Après la traite des fourrures venait la pêche. Celle de la morue et de la baleine resta presque toute entière entre les mains des Européens; de tout temps peu de Canadiens s'y livrèrent. Ceux-ci s'adonnèrent plus spécialement à celle du loup-marin et du marsouin qui fournissaient d'excellentes huiles pour les manufactures et l'éclairage; sept ou huit loup-marins donnaient une barrique d'huile; les peaux servaient à différens usages. Cette pêche se faisait dans le fleuve et le golfe St.-Laurent et sur la côte du Labrador, où le gouvernement affermait à des particuliers pour un certain nombre d'années des portions de grève, des îles ou des côtes [91]. Il fut établi jusqu'à 14 pêches au marsouin en bas de Québec en 1722 (Documens de Paris). L'on exportait dans les dernières années une grande quantité d'huile en France, ainsi que des salaisons de harengs et d'autres poissons. Les bois auraient dû former aussi un objet fort considérable, mais ce commerce ne prit jamais un grand développement, et quoique la construction des navires fût encouragée par le roi, on n'en faisait qu'un petit nombre. Louis XV offrit une gratification de 500 francs par vaisseau de 200 tonneaux; 150 francs par bateau de 30 à 60 tonneaux, vendus en France ou dans les Iles (Documens de Paris), et il fit établir des ateliers de construction à Québec, garnis des ouvriers nécessaires pour bâtir des bâtimens pour sa marine.

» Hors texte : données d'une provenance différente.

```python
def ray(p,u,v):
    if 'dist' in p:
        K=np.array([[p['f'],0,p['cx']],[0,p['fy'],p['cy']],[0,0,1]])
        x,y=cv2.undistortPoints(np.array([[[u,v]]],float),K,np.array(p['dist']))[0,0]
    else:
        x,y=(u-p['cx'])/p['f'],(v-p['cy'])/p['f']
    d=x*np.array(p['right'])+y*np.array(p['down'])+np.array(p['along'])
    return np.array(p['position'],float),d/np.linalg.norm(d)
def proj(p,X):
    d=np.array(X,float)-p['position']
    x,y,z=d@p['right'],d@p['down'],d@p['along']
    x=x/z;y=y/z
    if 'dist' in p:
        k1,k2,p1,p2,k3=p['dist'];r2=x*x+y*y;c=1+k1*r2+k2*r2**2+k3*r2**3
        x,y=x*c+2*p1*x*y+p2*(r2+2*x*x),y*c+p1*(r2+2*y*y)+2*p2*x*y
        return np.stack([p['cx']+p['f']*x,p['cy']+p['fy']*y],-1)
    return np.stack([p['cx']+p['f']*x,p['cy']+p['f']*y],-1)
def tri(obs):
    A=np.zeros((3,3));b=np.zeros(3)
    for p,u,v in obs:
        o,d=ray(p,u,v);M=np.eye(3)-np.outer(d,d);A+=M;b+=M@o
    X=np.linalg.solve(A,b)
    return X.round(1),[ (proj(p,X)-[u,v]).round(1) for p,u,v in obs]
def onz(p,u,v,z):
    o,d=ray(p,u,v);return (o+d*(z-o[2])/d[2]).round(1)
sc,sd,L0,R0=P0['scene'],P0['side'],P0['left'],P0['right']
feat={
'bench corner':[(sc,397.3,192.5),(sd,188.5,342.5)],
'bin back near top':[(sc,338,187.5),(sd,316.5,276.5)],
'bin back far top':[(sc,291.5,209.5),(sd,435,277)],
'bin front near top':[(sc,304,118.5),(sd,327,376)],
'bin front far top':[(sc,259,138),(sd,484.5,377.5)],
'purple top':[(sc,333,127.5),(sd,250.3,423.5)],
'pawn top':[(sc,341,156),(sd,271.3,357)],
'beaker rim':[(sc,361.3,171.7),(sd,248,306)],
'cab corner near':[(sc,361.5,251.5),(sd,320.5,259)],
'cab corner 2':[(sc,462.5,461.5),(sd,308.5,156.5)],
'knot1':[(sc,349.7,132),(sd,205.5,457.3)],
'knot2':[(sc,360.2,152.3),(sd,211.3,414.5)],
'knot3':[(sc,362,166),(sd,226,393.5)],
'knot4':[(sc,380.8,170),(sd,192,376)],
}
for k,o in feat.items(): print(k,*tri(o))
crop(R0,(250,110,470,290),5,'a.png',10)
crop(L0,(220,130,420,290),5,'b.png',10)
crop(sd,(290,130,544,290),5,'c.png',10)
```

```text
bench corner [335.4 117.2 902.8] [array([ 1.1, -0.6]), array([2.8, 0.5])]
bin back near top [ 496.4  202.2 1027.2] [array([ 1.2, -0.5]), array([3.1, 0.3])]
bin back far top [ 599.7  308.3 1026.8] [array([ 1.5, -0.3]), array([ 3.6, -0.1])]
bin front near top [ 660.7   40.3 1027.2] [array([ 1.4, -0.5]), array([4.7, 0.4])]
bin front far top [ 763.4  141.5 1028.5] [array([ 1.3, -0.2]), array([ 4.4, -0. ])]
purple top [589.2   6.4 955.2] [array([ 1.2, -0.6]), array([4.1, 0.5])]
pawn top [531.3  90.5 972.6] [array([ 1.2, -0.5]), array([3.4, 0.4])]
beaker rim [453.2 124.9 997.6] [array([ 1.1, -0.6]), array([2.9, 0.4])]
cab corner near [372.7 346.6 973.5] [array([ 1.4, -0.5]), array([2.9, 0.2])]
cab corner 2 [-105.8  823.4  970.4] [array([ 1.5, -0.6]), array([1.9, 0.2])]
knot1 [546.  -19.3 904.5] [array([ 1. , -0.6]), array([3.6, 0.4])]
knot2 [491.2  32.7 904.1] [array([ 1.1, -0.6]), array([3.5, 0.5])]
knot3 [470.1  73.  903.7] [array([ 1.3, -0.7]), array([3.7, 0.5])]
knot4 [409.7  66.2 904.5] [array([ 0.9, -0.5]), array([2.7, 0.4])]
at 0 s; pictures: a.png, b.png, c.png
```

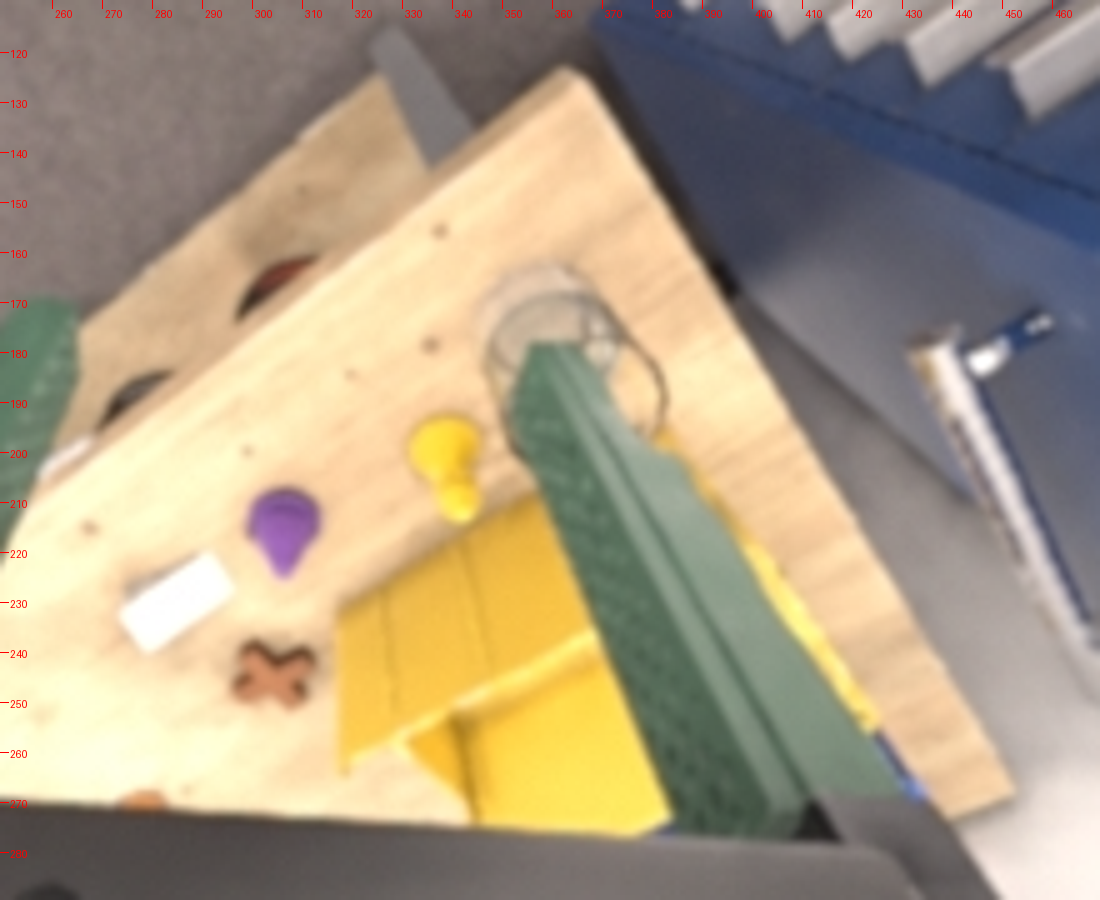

Note 91:[ (retour) ] Il afferma la baie des Esquimaux à la veuve Fournel en 1749, le Labrador à M. d'Aillebout en 1753.

L'on reprochait aux navires canadiens de coûter beaucoup plus que ceux qui étaient faits en France, et de durer moins longtemps, attendu que le chêne dont on se servait était tiré des lieux bas et humides, et qu'après avoir été coupé l'hiver, on le mettait l'été suivant à l'eau pour le descendre à Québec, pratique qui en altérait la bonté. Quoiqu'il en soit, la construction était tellement négligée, que, suivant un rapport fait au ministre, les Anglais fournissaient une partie des bâtimens employés même à la navigation intérieure du pays, non pas parce que leur bois était meilleur, ou leurs bâtimens mieux construits, mais parce qu'ils les donnaient à meilleur marché. Talon avait vainement introduit la culture des chanvres et ouvert des chantiers pour la préparation des bois de construction. On ne sait, dit Raynal, par quelle fatalité tant de richesses furent longtemps négligées ou méprisées.

La cupidité chez les uns et une fatale insouciance chez les autres font tomber aujourd'hui encore dans les mêmes fautes. On ne fabrique ni toiles, ni goudron, et nos bois, par un mauvais choix et une mauvaise préparation surtout le chêne, ont de la peine à supporter la concurrence avec ceux de la Baltique sur les marchés de notre métropole, même avec les droits qui les protègent.

L'exploitation des mines de fer ne fut commencée aux Trois-Rivières que vers 1737. Elle fut d'abord dirigée d'une manière peu judicieuse. En 1739 les nouveaux fermiers étendirent et perfectionnèrent les travaux, et produisirent assez de ce métal, plus précieux que l'or, pour la consommation intérieure. Il en fut même exporté quelques échantillons qui furent trouvés d'une qualité supérieure. Cette forge est encore en opération.